On that day, he made cryptic utterances which Benta dismissed as empty threats. “He said ‘today could be the end of you’ and that my decision would decide my fate. He told me that I would be in the news.”

Suddenly, Mark stepped back from Benta and pulled a bottle from his coat pocket. “He splashed its contents on the back of my nape. I immediately knew that it was acid because of how it burned. I turned, thinking I would kick him and run, but he splashed more of the acid on my face and chest. It got into my right eye, my nose, and my mouth. I could feel my tongue swelling up in my mouth. Then he splashed more on my back and legs.”

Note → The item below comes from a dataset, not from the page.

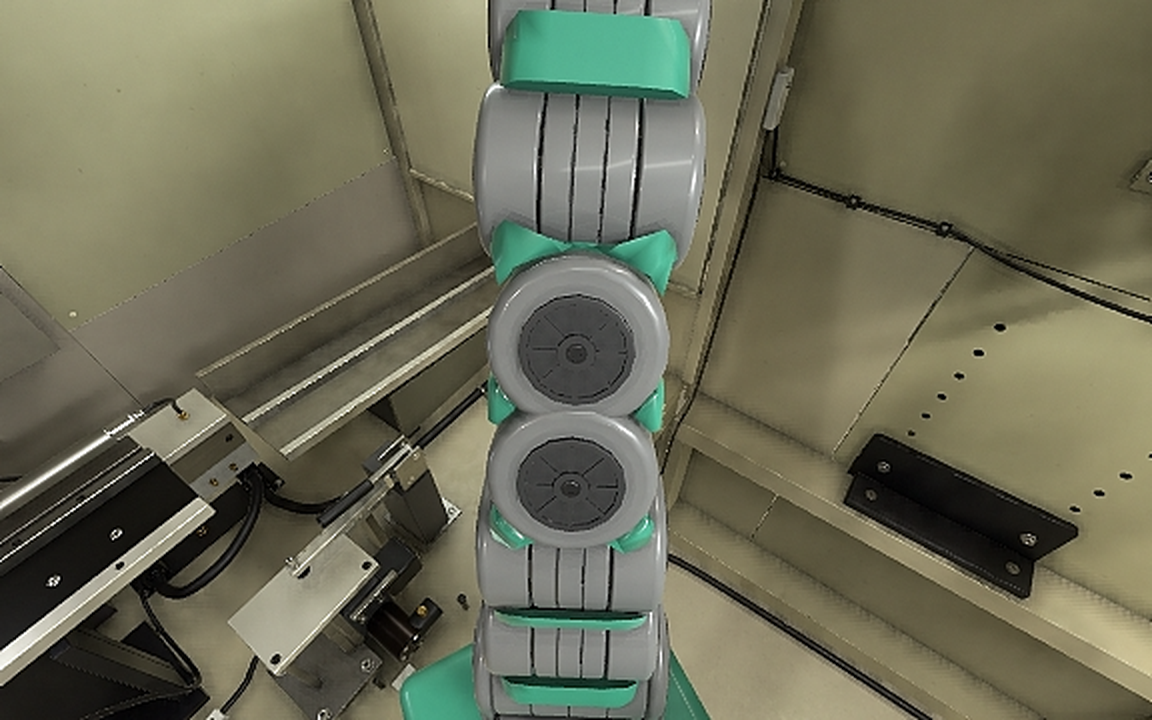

In the worst pain of her life, Benta ran to a nearby boda boda stage. “On seeing me, the bodaboda guys ran away. I must have been a horrific sight. When acid touches skin it eats into the flesh and melts it, turns you very black, and stiffens you up.  I felt like I was dying,” she says, her voice wavering with the memory.

Before losing consciousness, she told the few boda boda guys who had remained behind what had happened. “The next thing I knew, I was in a nearby hospital. The news of my attack had spread far and wide.

However, the story had been changed to that my boyfriend, who had sponsored me through school, had found me having sex with another man. I was being called a slut and even the nurses at the hospital refused to treat me.

I was hidden in a tiny room with a thin mattress all by myself. They said that I should have died and spared everyone the trouble. People would come from all over Oyugis to peep at me through the window. They would call me maiti, ‘a corpse’.”

Fortunately, a doctor from Uganda came on a hospital visit and insisted on seeing Benta. “He said that he had seen me in a dream. He was appalled at how I was being treated. He made sure that I was moved to a comfortable bed and that I got the proper treatment and surgery.

At the time, my sight was very weak and I could only identify this wonderful gentleman by his voice. He went back to Uganda before I regained my sight. To date, I still don’t know how he looks.”

Benta slowly regained her sight and eventually healed enough to be discharged after nine months. “Mark’s family took me in, with promises of taking me back to school and even paying for plastic surgery. But their real motive was to get me to drop the case against Mark, who had been arrested. They even convinced me to register for an ID before I was 18 so I would be considered an adult and therefore old enough to dismiss the case. ”

Through the help of her sponsor, she eventually completed both her high school and college education. She has a diploma in Community Development and Project Management and is currently looking for employment. “It has been a rough journey for me but I trust that God has a wonderful plan for my life,” she says.

In February 2019, she left an emotionally and physically abusive marriage. She is a mother of two.

Has she forgiven the man who attacked her? “Yes. I chose to forgive him and move on with my life. I rarely think of him, even though I will always have to live with what he did to me.

“If I had the money to have plastic surgery, I would go for it. But I have made peace with my scars and whenever I feel depressed, I pick myself up for the sake of my children.”

*Some names have been changed to protect identity.